Markham, picado, replicó:
—¿Tiene usted la bondad de señalarme, desde lo alto de su inmensa sabiduría, las faltas de mi razonamiento?
—En lo que concierne a la mujer —dijo Vance tranquilamente—, usted no ha razonado, sino que ha tomado hechos sin relación entre sí para saltar a una conclusión falsa. Y puedo decirle que su conclusión es falsa porque la contradicen las indicaciones psicológicas del crimen, o sea que la única prueba real indica otra dirección.
Con su gesto amplio y con voz de inusitada gravedad, siguió diciendo:
—Si usted detiene a esa mujer, añadirá un crimen deliberado, un crimen estúpido, un crimen imperdonable al ya cometido. Entre el hecho de matar a un calavera como Benson y el de manchar la reputación de un inocente, me parece más grave el segundo.
Por los ojos de Markham pasó un relámpago de cólera que, sin embargo, no se manifestó de otro modo. Los dos amigos, a pesar de sus caracteres diferentes, se comprendían y se respetaban. Su franqueza dura y a veces mordiente procedía de ese respeto.

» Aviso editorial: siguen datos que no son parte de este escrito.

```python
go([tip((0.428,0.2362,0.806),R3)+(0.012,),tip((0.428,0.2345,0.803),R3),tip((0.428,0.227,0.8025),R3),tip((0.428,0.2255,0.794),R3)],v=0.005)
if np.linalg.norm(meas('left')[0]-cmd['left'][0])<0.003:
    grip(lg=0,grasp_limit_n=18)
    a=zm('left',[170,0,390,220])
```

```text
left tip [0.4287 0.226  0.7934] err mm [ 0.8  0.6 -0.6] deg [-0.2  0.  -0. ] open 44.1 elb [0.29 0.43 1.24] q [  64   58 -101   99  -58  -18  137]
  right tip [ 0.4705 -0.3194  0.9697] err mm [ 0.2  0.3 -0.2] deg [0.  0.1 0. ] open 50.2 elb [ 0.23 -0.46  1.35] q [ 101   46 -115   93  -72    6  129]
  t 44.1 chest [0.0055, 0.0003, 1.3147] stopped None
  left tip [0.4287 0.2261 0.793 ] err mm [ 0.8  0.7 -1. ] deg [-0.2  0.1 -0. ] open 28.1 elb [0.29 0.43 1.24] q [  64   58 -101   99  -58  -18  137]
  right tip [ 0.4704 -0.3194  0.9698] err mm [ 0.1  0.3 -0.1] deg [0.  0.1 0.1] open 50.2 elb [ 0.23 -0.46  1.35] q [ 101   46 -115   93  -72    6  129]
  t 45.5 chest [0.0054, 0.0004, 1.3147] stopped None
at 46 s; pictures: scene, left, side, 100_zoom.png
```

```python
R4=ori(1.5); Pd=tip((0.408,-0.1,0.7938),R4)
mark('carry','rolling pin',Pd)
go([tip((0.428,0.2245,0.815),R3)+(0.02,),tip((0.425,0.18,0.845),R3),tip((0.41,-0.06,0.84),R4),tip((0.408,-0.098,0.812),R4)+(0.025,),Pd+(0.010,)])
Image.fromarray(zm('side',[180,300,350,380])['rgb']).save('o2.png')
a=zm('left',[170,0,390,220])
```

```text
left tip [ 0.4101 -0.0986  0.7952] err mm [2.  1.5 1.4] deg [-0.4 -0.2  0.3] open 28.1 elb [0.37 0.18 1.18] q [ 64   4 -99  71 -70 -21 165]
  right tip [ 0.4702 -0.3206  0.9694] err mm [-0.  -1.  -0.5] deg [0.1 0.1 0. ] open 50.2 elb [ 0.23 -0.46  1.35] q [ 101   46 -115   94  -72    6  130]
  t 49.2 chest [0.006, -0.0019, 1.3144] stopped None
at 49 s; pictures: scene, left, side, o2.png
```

Hubo un instante de silencio. Markham sonrió forzadamente. Medio en serio, a pesar de su acento de broma, confesó:
Comienzo a dudar. Por lo demás, aún no tengo completamente decidida la detención de esa mujer.
—¡Alabada sea esa moderación! —comentó Vance cortésmente—. Pero apuesto cualquier cosa a que ya había decidido torturarla, procurar que se contradijera, con esa manía predilecta de los magistrados. ¡Como si fuera posible a una persona nerviosa o simplemente inquieta no contradecirse durante un interrogatorio en que se la supone culpable de un crimen que no ha cometido!…
—Sí, sí, voy a interrogarla —respondió Markham con firmeza, mientras miraba el reloj—. Dentro de media hora la llevará un hombre al despacho. Así es que he de dar por terminada esta edificante conversación.
—¿Piensa usted sacar algo en limpio del interrogatorio? —preguntó Vance—. Me gustaría verlo, aunque presumo que las preparaciones para la detención forman parte de los arcanos judiciales.
Markham, que se había levantado, se dirigía ya hacia la puerta; pero al oír aquellas palabras se detuvo y pareció reflexionar.
—Si tiene gusto en ello, no veo ningún inconveniente para que asista.
Seguramente pensaba que la entrevista iba a dejar confuso a Vance. Poco después estábamos en un taxi, que nos llevaba al Palacio de Justicia.